‘Trump forgave a child murderer,’ says lawyer for victims of Blackwater massacre in Iraq

A lawyer who represented the family of a child killed by US government contractors during the Iraq War described President Donald Trump’s decision to grant pardons to four of the men involved as “unscrupulous”.

Ali Kinani, nine, was among at least 14 people killed in Baghdad’s Nisour Square on September 16, 2007 by Blackwater private security contractors assigned to protect a US diplomatic convoy.

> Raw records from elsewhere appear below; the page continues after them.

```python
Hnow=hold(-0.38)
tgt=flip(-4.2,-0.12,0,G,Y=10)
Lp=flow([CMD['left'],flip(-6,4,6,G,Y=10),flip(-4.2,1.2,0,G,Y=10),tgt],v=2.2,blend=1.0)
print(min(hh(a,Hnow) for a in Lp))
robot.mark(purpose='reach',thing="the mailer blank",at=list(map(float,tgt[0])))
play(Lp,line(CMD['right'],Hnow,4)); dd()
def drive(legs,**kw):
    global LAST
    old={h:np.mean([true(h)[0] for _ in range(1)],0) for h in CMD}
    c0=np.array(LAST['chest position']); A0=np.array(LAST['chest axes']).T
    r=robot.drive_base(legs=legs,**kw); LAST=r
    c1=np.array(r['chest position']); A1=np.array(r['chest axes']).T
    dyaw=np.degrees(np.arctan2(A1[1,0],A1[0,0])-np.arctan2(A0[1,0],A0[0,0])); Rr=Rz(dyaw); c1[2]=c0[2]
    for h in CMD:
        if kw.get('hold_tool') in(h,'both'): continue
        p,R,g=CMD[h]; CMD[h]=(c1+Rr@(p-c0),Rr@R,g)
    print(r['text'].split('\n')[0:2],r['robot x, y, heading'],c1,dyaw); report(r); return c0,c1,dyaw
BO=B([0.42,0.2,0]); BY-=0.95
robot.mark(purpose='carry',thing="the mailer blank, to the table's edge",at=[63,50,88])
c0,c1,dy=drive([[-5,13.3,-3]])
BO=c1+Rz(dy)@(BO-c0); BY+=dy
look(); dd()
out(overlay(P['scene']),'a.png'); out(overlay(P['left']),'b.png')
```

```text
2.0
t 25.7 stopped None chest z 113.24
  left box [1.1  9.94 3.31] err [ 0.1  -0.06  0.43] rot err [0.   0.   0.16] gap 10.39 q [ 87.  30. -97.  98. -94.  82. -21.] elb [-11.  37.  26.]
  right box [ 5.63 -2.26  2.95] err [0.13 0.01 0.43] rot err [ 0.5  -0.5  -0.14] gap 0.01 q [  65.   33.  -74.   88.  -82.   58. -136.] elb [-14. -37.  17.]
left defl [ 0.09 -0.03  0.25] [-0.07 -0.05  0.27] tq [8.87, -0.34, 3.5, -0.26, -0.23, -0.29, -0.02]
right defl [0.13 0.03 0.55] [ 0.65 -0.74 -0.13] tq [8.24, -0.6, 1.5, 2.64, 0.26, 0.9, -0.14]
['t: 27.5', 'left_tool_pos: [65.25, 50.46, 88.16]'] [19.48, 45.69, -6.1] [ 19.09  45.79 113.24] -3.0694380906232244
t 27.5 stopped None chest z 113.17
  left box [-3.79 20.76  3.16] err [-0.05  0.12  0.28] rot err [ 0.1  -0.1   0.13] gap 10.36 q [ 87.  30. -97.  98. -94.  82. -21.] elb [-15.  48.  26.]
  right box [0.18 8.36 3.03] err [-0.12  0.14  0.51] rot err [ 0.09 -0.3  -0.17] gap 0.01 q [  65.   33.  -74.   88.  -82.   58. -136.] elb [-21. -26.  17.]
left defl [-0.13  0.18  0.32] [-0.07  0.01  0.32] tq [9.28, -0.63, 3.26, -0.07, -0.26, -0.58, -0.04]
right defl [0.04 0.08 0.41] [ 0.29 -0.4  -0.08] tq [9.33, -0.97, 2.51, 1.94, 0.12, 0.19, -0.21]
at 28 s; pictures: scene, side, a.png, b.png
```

Military veterans Paul Slough, Evan Liberty and Dustin Heard were convicted in 2014 by a U.S. federal court of manslaughter, attempted murder and other charges and sentenced to 12 to 15 years. Nicholas Slatten, the first to shoot, was sentenced to life in prison.

But on Tuesday, the White House announced in a statement that Trump had forgiven the four in an action he said was “widely supported by the public”, adding that the men “have a long history of serving the nation”.

Paul Dickinson, a civil litigation attorney in Charlotte, North Carolina, for the law firm James Scott Farrin, represented Ali’s family, as well as four families of other victims, in a civil suit.

“President Trump forgave a child killer,” said Dickinson Newsweek.

Dickinson said that after years of legal procedures, trials, appeals, he dropped the charges and retrials, when the convictions were secured, the victims’ families he represented “were satisfied that they felt they had achieved some justice beyond the financial recovery that I was able to obtain for them – some criminal justice.